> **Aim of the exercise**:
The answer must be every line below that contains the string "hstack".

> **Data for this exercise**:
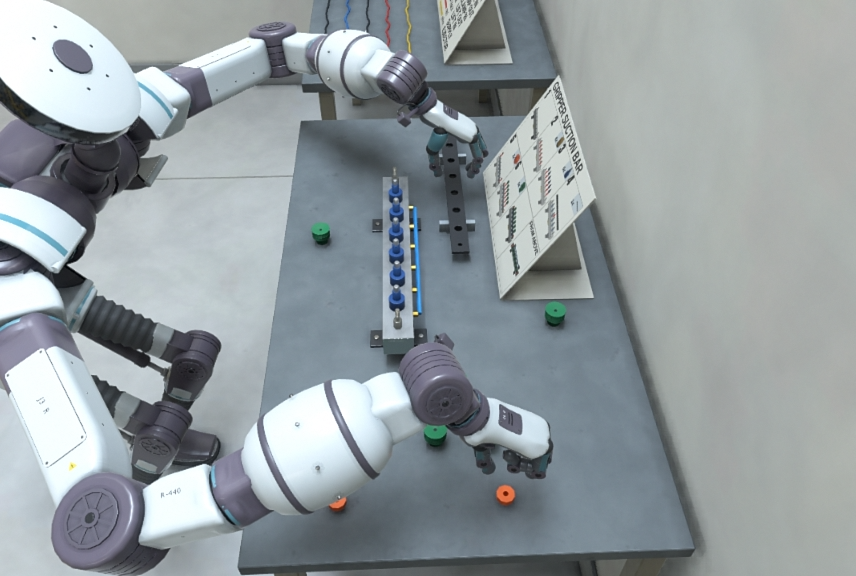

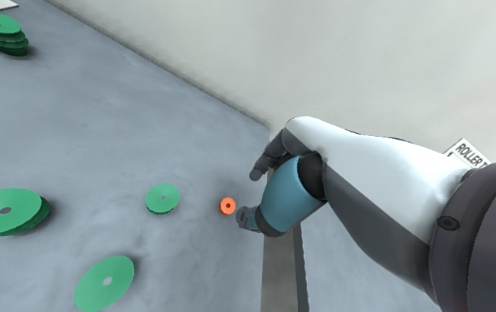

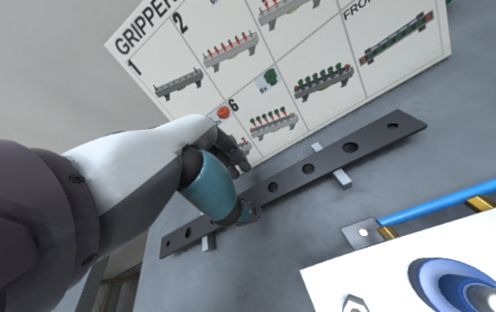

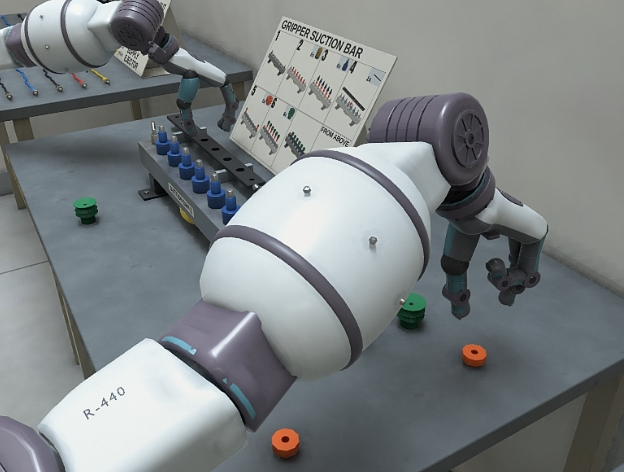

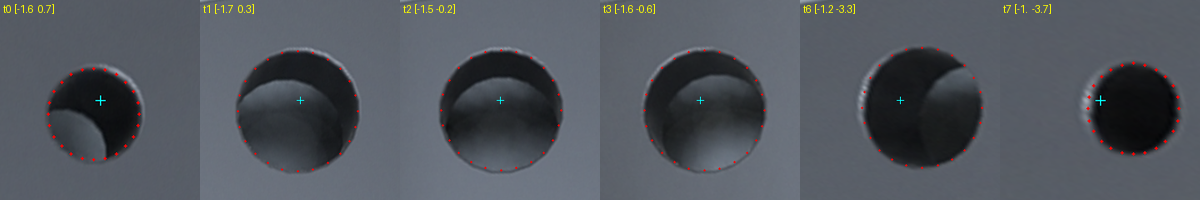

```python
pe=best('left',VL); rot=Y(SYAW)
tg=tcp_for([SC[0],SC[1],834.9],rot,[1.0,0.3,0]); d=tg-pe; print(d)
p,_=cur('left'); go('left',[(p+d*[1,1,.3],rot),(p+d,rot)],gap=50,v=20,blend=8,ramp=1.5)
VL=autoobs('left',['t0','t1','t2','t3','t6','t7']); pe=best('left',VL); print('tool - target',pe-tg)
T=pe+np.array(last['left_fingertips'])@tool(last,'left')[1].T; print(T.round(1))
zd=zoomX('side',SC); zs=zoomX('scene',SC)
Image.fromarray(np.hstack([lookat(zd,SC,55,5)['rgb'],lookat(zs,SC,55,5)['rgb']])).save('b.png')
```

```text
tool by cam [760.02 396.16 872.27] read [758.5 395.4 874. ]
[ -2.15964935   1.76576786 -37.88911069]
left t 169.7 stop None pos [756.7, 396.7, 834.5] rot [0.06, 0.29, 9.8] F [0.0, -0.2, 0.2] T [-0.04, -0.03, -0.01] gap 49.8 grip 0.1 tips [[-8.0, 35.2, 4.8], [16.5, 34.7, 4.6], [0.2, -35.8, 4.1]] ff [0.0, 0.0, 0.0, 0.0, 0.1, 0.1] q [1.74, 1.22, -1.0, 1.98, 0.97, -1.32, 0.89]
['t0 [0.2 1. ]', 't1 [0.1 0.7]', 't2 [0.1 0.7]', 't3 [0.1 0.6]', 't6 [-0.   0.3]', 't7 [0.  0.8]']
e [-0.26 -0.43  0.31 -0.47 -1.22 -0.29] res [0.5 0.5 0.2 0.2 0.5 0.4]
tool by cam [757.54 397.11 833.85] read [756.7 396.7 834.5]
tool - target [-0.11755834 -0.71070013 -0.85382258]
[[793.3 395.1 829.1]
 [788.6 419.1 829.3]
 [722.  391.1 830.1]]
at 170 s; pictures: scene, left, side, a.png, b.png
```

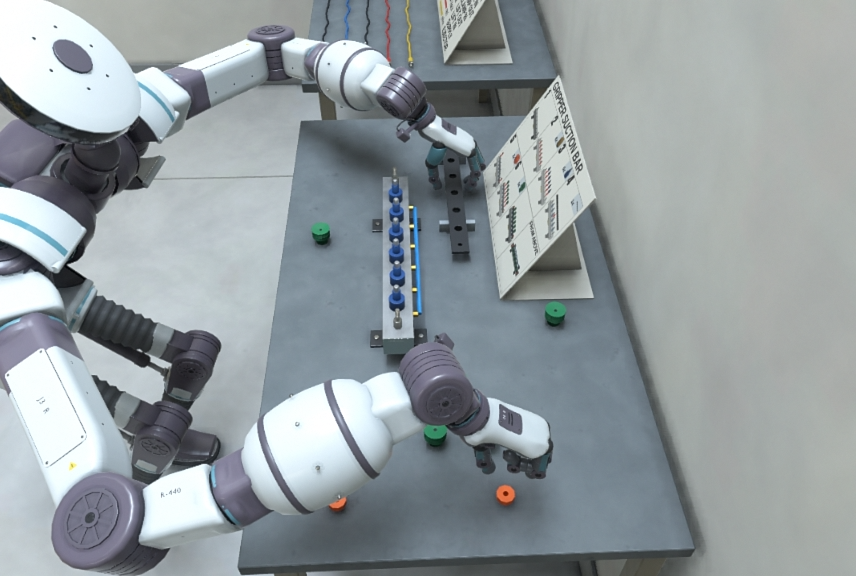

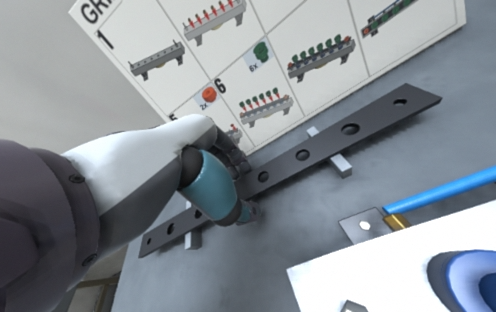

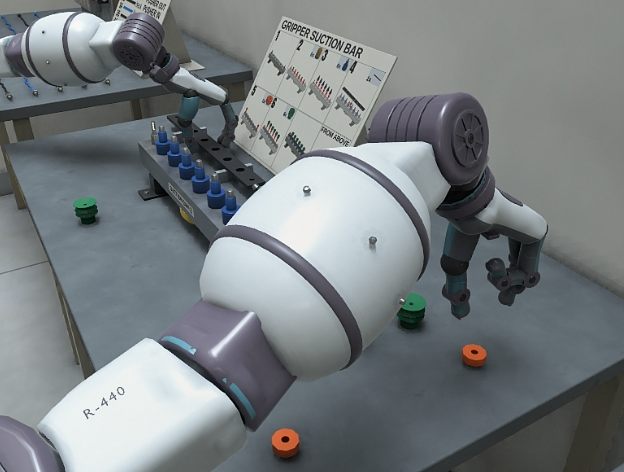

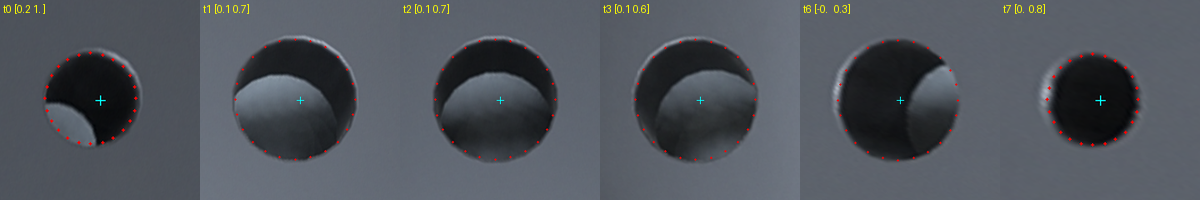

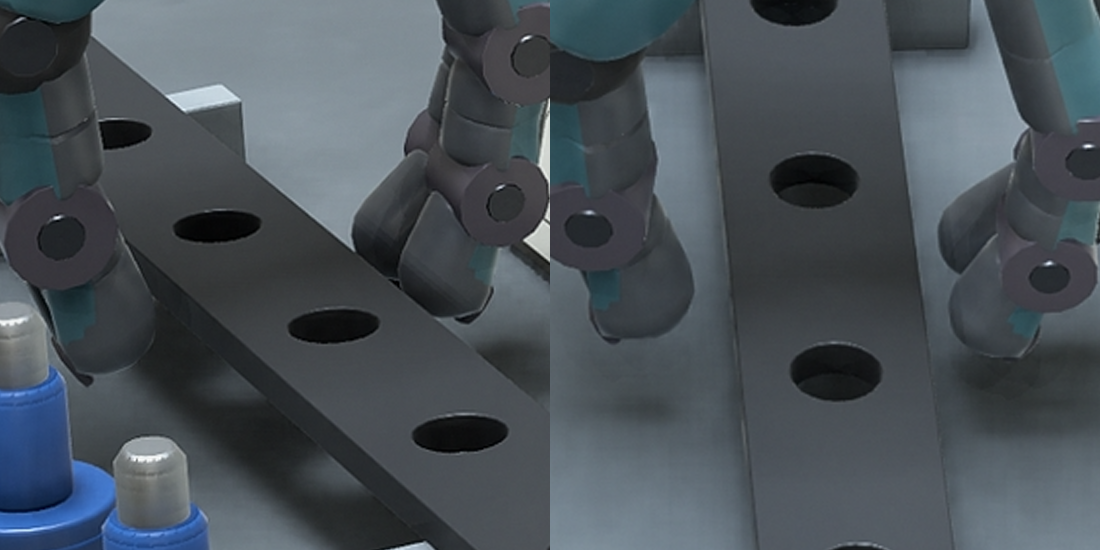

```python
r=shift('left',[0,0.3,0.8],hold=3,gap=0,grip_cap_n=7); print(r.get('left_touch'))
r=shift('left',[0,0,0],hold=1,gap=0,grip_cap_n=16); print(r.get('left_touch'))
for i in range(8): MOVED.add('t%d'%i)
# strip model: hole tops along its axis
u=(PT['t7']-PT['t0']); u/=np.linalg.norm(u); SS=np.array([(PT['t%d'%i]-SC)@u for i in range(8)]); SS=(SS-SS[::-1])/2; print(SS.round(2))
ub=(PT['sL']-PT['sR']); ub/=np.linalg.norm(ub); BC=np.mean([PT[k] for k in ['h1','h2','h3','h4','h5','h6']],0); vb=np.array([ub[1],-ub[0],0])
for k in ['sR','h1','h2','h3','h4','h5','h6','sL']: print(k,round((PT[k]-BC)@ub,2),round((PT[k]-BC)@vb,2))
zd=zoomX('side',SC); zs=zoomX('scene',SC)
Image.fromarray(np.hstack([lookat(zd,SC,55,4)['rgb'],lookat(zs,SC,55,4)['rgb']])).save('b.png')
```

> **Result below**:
Image.fromarray(np.hstack([lookat(zd,SC,55,5)['rgb'],lookat(zs,SC,55,5)['rgb']])).save('b.png')
Image.fromarray(np.hstack([lookat(zd,SC,55,4)['rgb'],lookat(zs,SC,55,4)['rgb']])).save('b.png')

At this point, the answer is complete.